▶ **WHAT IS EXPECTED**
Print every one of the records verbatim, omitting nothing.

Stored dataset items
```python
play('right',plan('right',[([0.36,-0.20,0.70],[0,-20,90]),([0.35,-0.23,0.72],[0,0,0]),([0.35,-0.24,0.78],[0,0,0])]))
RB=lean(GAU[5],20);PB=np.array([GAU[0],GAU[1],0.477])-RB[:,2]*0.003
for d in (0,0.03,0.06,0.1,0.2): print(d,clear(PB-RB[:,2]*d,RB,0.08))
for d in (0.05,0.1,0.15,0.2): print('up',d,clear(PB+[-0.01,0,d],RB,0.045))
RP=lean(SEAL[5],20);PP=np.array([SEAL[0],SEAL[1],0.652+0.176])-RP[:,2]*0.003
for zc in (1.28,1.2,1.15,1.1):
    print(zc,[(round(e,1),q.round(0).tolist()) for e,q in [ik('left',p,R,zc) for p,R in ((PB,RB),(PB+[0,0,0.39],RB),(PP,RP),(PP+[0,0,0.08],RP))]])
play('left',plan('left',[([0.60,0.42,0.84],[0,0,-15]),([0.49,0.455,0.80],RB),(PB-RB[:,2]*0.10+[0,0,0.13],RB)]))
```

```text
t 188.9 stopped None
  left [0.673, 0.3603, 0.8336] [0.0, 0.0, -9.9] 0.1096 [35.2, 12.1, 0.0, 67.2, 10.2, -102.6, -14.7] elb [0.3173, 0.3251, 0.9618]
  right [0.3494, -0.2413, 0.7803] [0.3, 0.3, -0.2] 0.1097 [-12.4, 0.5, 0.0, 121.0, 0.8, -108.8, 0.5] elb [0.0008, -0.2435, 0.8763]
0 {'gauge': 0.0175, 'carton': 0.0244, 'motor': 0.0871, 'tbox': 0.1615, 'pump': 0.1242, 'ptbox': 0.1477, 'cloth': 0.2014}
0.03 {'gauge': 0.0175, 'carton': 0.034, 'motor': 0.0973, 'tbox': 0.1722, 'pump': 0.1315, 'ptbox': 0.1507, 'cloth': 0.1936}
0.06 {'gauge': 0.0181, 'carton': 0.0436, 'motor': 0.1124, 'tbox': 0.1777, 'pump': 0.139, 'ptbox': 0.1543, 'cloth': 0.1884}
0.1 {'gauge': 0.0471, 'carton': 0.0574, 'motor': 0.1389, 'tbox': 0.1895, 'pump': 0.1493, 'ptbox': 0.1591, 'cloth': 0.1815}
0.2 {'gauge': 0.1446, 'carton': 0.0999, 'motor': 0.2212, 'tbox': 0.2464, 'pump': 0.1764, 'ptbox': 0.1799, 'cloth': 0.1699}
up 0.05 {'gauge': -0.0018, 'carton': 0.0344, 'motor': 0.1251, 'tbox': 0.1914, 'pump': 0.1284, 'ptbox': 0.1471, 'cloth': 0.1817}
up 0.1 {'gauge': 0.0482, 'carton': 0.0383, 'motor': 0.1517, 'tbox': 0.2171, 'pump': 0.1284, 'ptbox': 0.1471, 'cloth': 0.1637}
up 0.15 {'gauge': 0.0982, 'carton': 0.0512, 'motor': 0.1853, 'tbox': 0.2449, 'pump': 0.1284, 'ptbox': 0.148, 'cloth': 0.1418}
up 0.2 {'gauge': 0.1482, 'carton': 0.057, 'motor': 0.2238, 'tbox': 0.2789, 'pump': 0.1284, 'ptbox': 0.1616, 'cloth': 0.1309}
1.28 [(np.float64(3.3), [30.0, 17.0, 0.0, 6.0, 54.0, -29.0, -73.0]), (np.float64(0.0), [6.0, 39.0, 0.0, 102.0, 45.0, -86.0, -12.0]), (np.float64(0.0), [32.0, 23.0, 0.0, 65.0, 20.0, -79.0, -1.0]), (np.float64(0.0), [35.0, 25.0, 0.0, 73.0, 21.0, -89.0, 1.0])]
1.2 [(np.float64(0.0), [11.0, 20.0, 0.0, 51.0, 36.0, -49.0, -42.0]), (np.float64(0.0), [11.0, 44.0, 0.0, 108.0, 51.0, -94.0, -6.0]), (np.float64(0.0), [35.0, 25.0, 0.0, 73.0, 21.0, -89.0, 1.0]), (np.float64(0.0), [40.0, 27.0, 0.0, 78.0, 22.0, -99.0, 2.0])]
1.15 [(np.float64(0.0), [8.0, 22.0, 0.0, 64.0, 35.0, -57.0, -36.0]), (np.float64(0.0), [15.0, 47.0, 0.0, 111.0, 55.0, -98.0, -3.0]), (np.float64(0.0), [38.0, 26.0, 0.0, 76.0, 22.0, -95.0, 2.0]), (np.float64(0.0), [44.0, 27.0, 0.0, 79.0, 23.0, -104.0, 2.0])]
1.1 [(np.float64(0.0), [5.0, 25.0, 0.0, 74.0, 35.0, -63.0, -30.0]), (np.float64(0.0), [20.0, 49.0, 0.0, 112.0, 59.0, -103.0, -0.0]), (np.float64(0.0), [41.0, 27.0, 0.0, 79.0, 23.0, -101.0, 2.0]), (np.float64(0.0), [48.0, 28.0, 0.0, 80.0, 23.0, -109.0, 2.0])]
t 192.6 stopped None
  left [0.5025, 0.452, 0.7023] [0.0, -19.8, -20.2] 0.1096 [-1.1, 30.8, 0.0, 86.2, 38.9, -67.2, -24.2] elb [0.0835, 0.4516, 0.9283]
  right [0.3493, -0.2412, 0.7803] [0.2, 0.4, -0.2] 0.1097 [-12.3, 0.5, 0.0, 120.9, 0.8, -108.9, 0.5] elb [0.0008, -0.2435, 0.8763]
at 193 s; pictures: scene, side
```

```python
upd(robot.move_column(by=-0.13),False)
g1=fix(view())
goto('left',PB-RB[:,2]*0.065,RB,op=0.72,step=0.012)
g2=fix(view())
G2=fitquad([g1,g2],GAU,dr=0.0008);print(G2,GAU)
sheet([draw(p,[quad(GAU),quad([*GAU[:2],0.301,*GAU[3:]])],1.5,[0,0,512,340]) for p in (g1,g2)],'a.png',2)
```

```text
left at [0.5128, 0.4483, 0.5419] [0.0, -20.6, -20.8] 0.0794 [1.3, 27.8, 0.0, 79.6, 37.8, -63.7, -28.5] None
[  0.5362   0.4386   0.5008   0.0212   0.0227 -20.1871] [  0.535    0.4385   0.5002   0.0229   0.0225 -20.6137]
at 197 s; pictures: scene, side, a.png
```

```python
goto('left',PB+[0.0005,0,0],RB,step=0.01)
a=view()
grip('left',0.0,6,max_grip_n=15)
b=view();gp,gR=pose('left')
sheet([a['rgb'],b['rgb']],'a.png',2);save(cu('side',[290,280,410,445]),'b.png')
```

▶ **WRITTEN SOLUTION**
```python
play('right',plan('right',[([0.36,-0.20,0.70],[0,-20,90]),([0.35,-0.23,0.72],[0,0,0]),([0.35,-0.24,0.78],[0,0,0])]))
RB=lean(GAU[5],20);PB=np.array([GAU[0],GAU[1],0.477])-RB[:,2]*0.003
for d in (0,0.03,0.06,0.1,0.2): print(d,clear(PB-RB[:,2]*d,RB,0.08))
for d in (0.05,0.1,0.15,0.2): print('up',d,clear(PB+[-0.01,0,d],RB,0.045))
RP=lean(SEAL[5],20);PP=np.array([SEAL[0],SEAL[1],0.652+0.176])-RP[:,2]*0.003
for zc in (1.28,1.2,1.15,1.1):
    print(zc,[(round(e,1),q.round(0).tolist()) for e,q in [ik('left',p,R,zc) for p,R in ((PB,RB),(PB+[0,0,0.39],RB),(PP,RP),(PP+[0,0,0.08],RP))]])
play('left',plan('left',[([0.60,0.42,0.84],[0,0,-15]),([0.49,0.455,0.80],RB),(PB-RB[:,2]*0.10+[0,0,0.13],RB)]))
```

```text
t 188.9 stopped None
  left [0.673, 0.3603, 0.8336] [0.0, 0.0, -9.9] 0.1096 [35.2, 12.1, 0.0, 67.2, 10.2, -102.6, -14.7] elb [0.3173, 0.3251, 0.9618]
  right [0.3494, -0.2413, 0.7803] [0.3, 0.3, -0.2] 0.1097 [-12.4, 0.5, 0.0, 121.0, 0.8, -108.8, 0.5] elb [0.0008, -0.2435, 0.8763]
0 {'gauge': 0.0175, 'carton': 0.0244, 'motor': 0.0871, 'tbox': 0.1615, 'pump': 0.1242, 'ptbox': 0.1477, 'cloth': 0.2014}
0.03 {'gauge': 0.0175, 'carton': 0.034, 'motor': 0.0973, 'tbox': 0.1722, 'pump': 0.1315, 'ptbox': 0.1507, 'cloth': 0.1936}
0.06 {'gauge': 0.0181, 'carton': 0.0436, 'motor': 0.1124, 'tbox': 0.1777, 'pump': 0.139, 'ptbox': 0.1543, 'cloth': 0.1884}
0.1 {'gauge': 0.0471, 'carton': 0.0574, 'motor': 0.1389, 'tbox': 0.1895, 'pump': 0.1493, 'ptbox': 0.1591, 'cloth': 0.1815}
0.2 {'gauge': 0.1446, 'carton': 0.0999, 'motor': 0.2212, 'tbox': 0.2464, 'pump': 0.1764, 'ptbox': 0.1799, 'cloth': 0.1699}
up 0.05 {'gauge': -0.0018, 'carton': 0.0344, 'motor': 0.1251, 'tbox': 0.1914, 'pump': 0.1284, 'ptbox': 0.1471, 'cloth': 0.1817}
up 0.1 {'gauge': 0.0482, 'carton': 0.0383, 'motor': 0.1517, 'tbox': 0.2171, 'pump': 0.1284, 'ptbox': 0.1471, 'cloth': 0.1637}
up 0.15 {'gauge': 0.0982, 'carton': 0.0512, 'motor': 0.1853, 'tbox': 0.2449, 'pump': 0.1284, 'ptbox': 0.148, 'cloth': 0.1418}
up 0.2 {'gauge': 0.1482, 'carton': 0.057, 'motor': 0.2238, 'tbox': 0.2789, 'pump': 0.1284, 'ptbox': 0.1616, 'cloth': 0.1309}
1.28 [(np.float64(3.3), [30.0, 17.0, 0.0, 6.0, 54.0, -29.0, -73.0]), (np.float64(0.0), [6.0, 39.0, 0.0, 102.0, 45.0, -86.0, -12.0]), (np.float64(0.0), [32.0, 23.0, 0.0, 65.0, 20.0, -79.0, -1.0]), (np.float64(0.0), [35.0, 25.0, 0.0, 73.0, 21.0, -89.0, 1.0])]
1.2 [(np.float64(0.0), [11.0, 20.0, 0.0, 51.0, 36.0, -49.0, -42.0]), (np.float64(0.0), [11.0, 44.0, 0.0, 108.0, 51.0, -94.0, -6.0]), (np.float64(0.0), [35.0, 25.0, 0.0, 73.0, 21.0, -89.0, 1.0]), (np.float64(0.0), [40.0, 27.0, 0.0, 78.0, 22.0, -99.0, 2.0])]
1.15 [(np.float64(0.0), [8.0, 22.0, 0.0, 64.0, 35.0, -57.0, -36.0]), (np.float64(0.0), [15.0, 47.0, 0.0, 111.0, 55.0, -98.0, -3.0]), (np.float64(0.0), [38.0, 26.0, 0.0, 76.0, 22.0, -95.0, 2.0]), (np.float64(0.0), [44.0, 27.0, 0.0, 79.0, 23.0, -104.0, 2.0])]
1.1 [(np.float64(0.0), [5.0, 25.0, 0.0, 74.0, 35.0, -63.0, -30.0]), (np.float64(0.0), [20.0, 49.0, 0.0, 112.0, 59.0, -103.0, -0.0]), (np.float64(0.0), [41.0, 27.0, 0.0, 79.0, 23.0, -101.0, 2.0]), (np.float64(0.0), [48.0, 28.0, 0.0, 80.0, 23.0, -109.0, 2.0])]
t 192.6 stopped None
  left [0.5025, 0.452, 0.7023] [0.0, -19.8, -20.2] 0.1096 [-1.1, 30.8, 0.0, 86.2, 38.9, -67.2, -24.2] elb [0.0835, 0.4516, 0.9283]
  right [0.3493, -0.2412, 0.7803] [0.2, 0.4, -0.2] 0.1097 [-12.3, 0.5, 0.0, 120.9, 0.8, -108.9, 0.5] elb [0.0008, -0.2435, 0.8763]
at 193 s; pictures: scene, side
```

```python
upd(robot.move_column(by=-0.13),False)
g1=fix(view())
goto('left',PB-RB[:,2]*0.065,RB,op=0.72,step=0.012)
g2=fix(view())
G2=fitquad([g1,g2],GAU,dr=0.0008);print(G2,GAU)
sheet([draw(p,[quad(GAU),quad([*GAU[:2],0.301,*GAU[3:]])],1.5,[0,0,512,340]) for p in (g1,g2)],'a.png',2)
```

```text
left at [0.5128, 0.4483, 0.5419] [0.0, -20.6, -20.8] 0.0794 [1.3, 27.8, 0.0, 79.6, 37.8, -63.7, -28.5] None
[  0.5362   0.4386   0.5008   0.0212   0.0227 -20.1871] [  0.535    0.4385   0.5002   0.0229   0.0225 -20.6137]
at 197 s; pictures: scene, side, a.png
```

```python
goto('left',PB+[0.0005,0,0],RB,step=0.01)
a=view()
grip('left',0.0,6,max_grip_n=15)
b=view();gp,gR=pose('left')
sheet([a['rgb'],b['rgb']],'a.png',2);save(cu('side',[290,280,410,445]),'b.png')
```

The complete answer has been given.